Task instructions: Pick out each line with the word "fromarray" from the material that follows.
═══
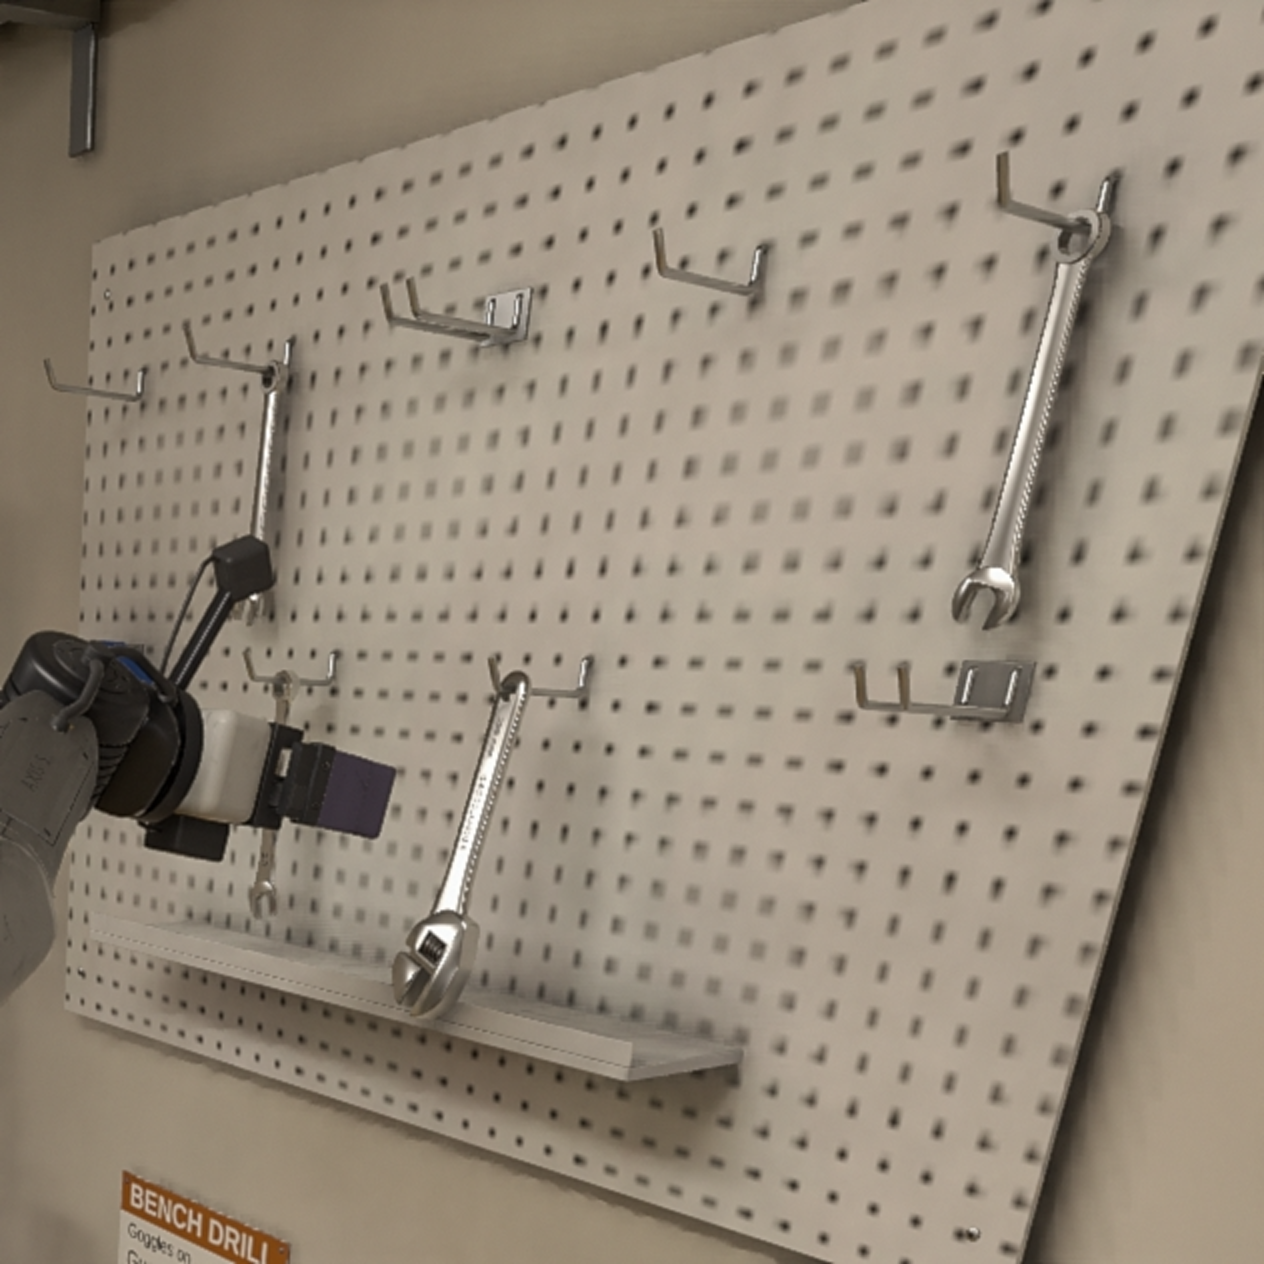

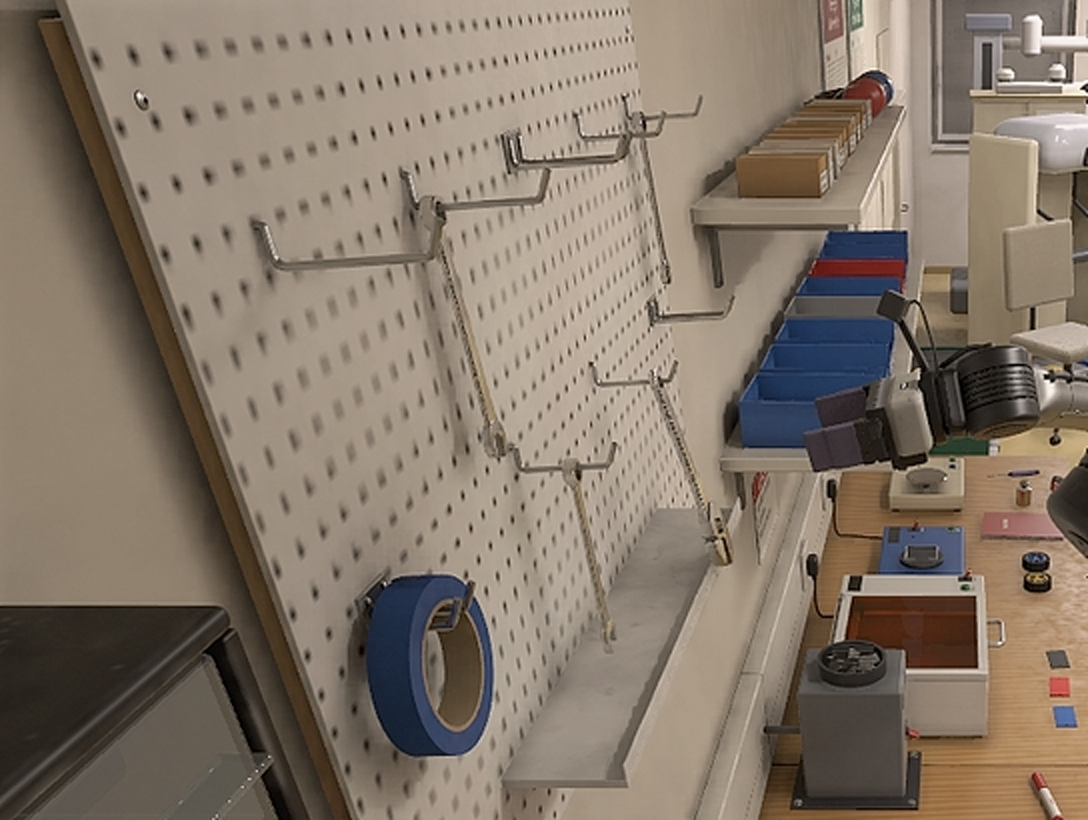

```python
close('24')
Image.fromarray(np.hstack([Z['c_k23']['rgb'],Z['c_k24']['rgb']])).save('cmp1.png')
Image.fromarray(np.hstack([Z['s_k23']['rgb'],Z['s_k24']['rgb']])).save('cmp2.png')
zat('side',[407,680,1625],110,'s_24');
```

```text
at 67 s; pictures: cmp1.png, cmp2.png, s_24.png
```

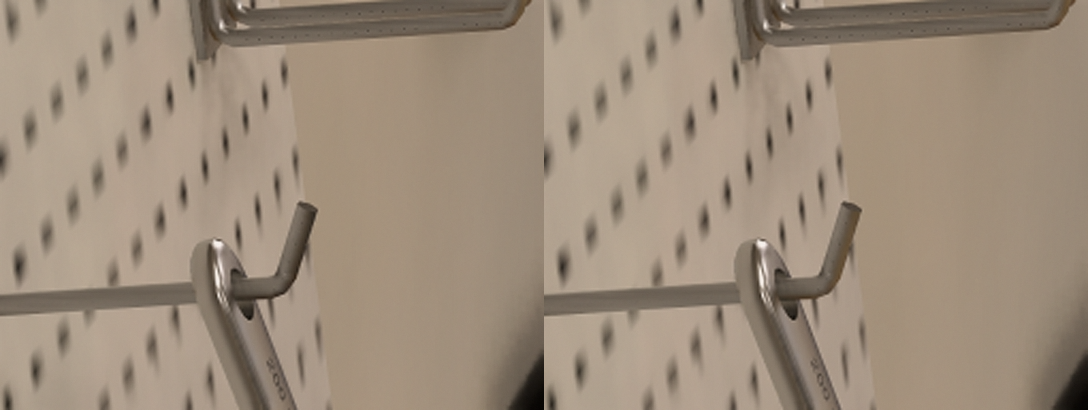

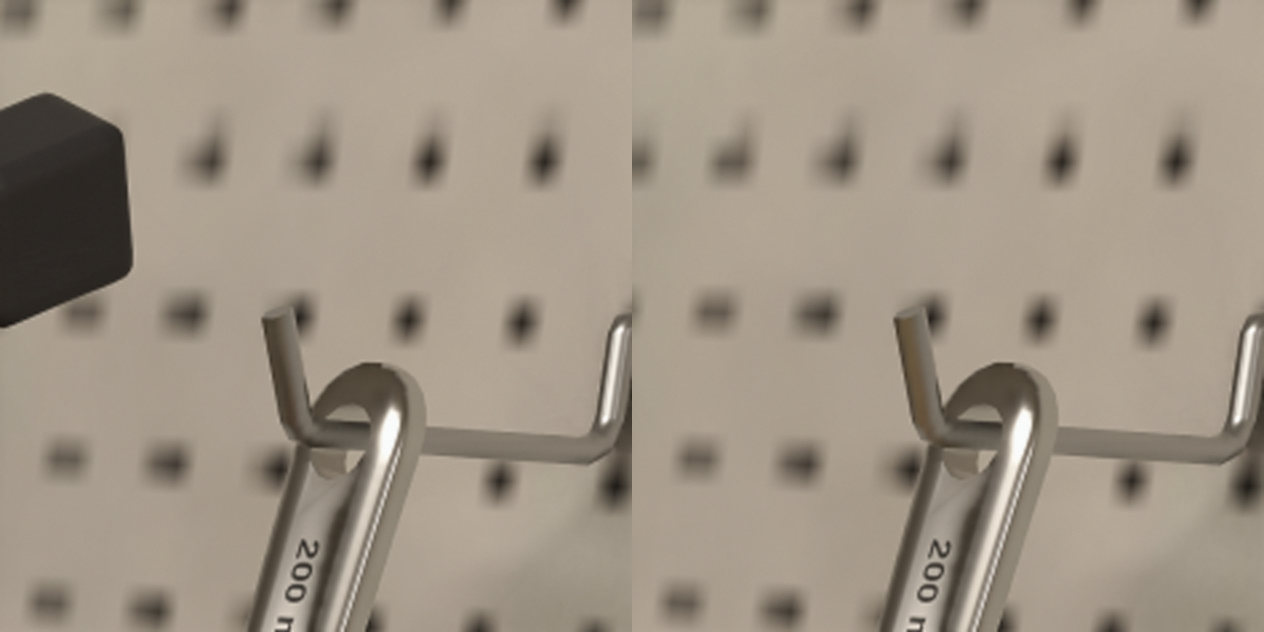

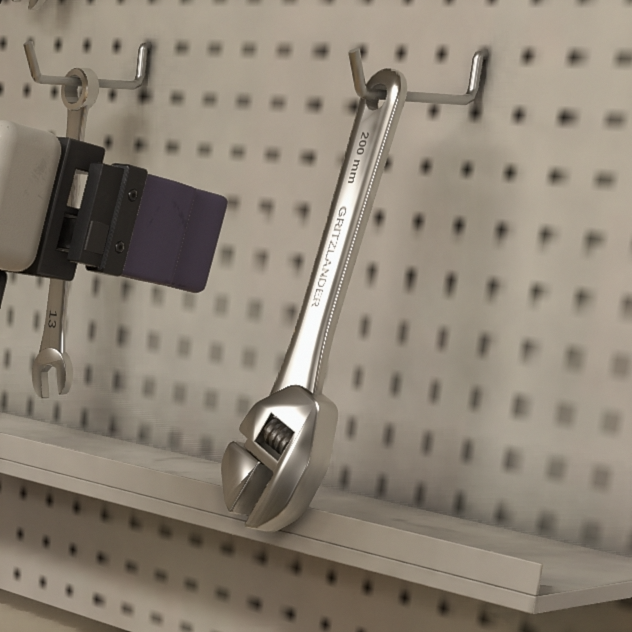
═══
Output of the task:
Image.fromarray(np.hstack([Z['c_k23']['rgb'],Z['c_k24']['rgb']])).save('cmp1.png')
Image.fromarray(np.hstack([Z['s_k23']['rgb'],Z['s_k24']['rgb']])).save('cmp2.png')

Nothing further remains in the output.